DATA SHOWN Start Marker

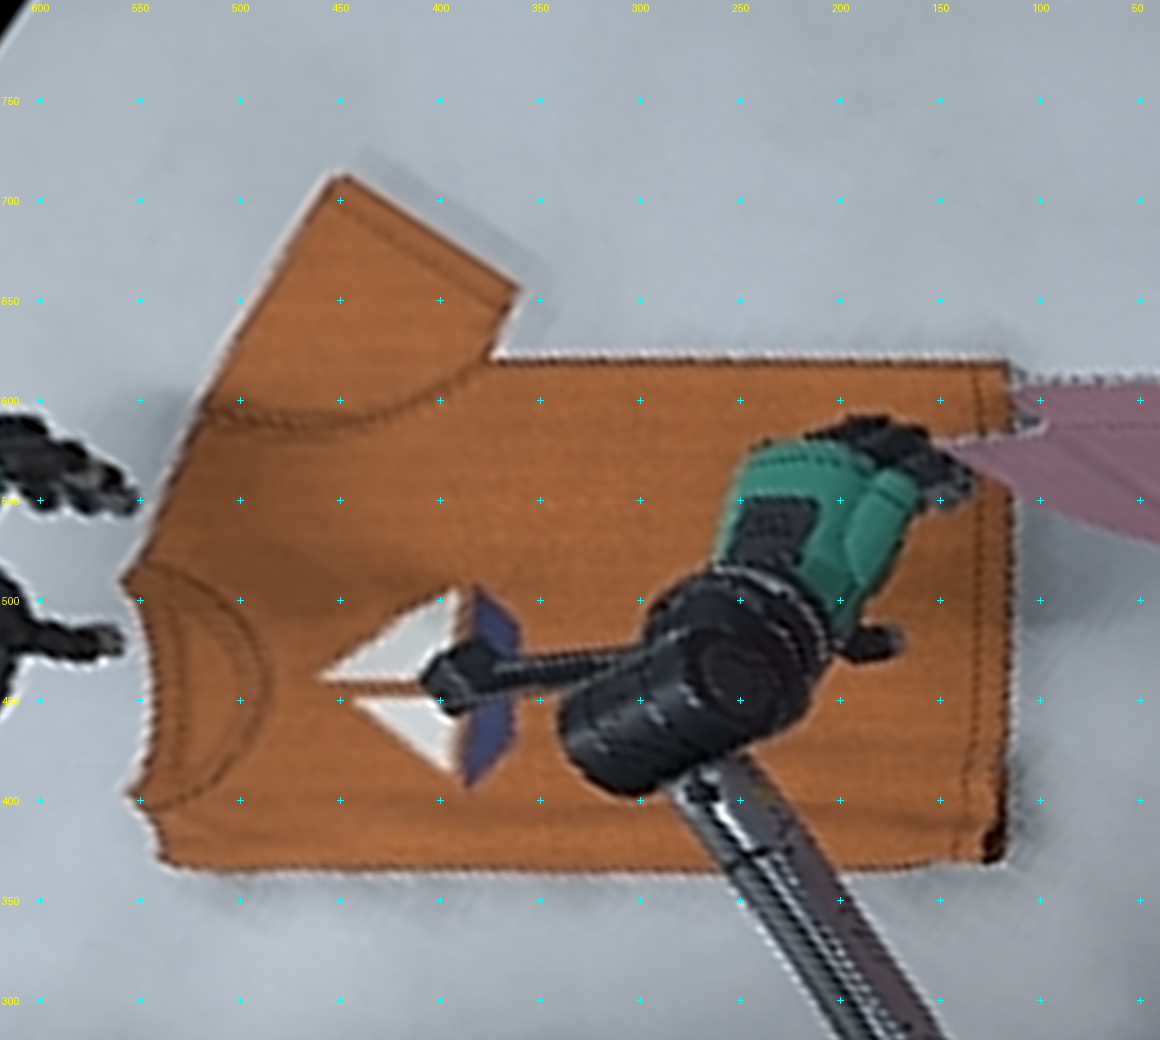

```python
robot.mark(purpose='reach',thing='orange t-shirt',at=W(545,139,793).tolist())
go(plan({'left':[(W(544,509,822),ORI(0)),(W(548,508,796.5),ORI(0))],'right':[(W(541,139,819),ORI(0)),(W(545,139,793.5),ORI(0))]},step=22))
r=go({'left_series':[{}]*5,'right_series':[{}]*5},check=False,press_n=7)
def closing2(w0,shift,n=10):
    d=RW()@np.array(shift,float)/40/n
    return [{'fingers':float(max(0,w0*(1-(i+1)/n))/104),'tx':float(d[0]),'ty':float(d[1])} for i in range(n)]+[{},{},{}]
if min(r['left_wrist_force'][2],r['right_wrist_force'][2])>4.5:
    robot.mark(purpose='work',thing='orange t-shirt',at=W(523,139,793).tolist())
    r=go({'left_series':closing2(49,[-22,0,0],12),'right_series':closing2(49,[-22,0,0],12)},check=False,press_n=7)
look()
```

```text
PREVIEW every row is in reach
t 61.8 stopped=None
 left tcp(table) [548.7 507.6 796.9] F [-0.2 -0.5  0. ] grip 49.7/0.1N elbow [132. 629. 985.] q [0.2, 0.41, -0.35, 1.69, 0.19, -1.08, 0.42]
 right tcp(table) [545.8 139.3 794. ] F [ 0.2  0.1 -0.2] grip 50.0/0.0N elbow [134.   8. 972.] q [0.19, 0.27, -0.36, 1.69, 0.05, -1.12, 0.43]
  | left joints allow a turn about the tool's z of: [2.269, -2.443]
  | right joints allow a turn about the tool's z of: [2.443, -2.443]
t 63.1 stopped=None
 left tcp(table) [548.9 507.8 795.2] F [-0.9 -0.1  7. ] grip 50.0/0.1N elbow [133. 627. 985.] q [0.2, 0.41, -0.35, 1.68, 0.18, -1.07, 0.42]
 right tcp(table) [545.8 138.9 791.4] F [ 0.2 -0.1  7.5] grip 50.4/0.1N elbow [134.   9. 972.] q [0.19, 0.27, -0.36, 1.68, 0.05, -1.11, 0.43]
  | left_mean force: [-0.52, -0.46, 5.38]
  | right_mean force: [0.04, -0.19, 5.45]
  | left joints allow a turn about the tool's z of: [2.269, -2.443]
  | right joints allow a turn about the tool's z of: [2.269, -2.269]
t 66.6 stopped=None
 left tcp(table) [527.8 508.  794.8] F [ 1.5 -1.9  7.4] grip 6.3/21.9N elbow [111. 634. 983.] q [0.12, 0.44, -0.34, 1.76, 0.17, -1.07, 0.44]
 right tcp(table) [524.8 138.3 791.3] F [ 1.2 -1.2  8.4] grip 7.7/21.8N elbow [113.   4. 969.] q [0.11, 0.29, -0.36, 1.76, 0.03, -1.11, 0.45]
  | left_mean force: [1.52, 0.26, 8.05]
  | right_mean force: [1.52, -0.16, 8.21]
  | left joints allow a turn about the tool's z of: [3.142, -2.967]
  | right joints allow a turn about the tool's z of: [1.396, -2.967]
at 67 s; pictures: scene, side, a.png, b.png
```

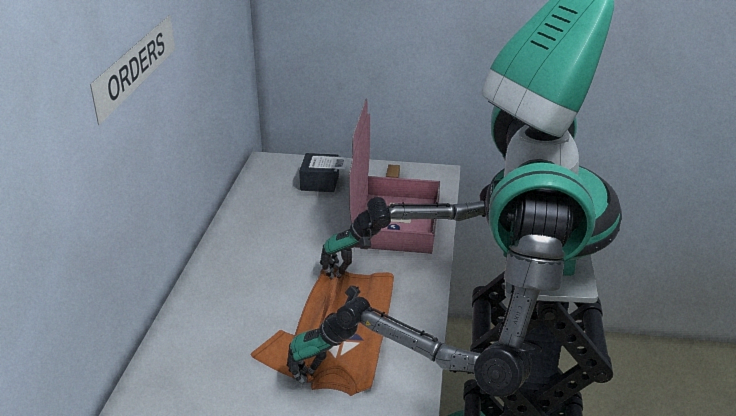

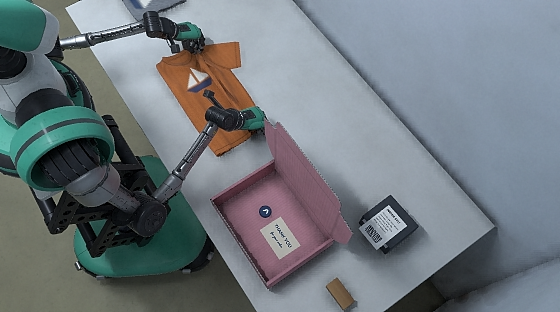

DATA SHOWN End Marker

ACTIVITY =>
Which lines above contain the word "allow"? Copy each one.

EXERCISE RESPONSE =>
  | left joints allow a turn about the tool's z of: [2.269, -2.443]
  | right joints allow a turn about the tool's z of: [2.443, -2.443]
  | left joints allow a turn about the tool's z of: [2.269, -2.443]
  | right joints allow a turn about the tool's z of: [2.269, -2.269]
  | left joints allow a turn about the tool's z of: [3.142, -2.967]
  | right joints allow a turn about the tool's z of: [1.396, -2.967]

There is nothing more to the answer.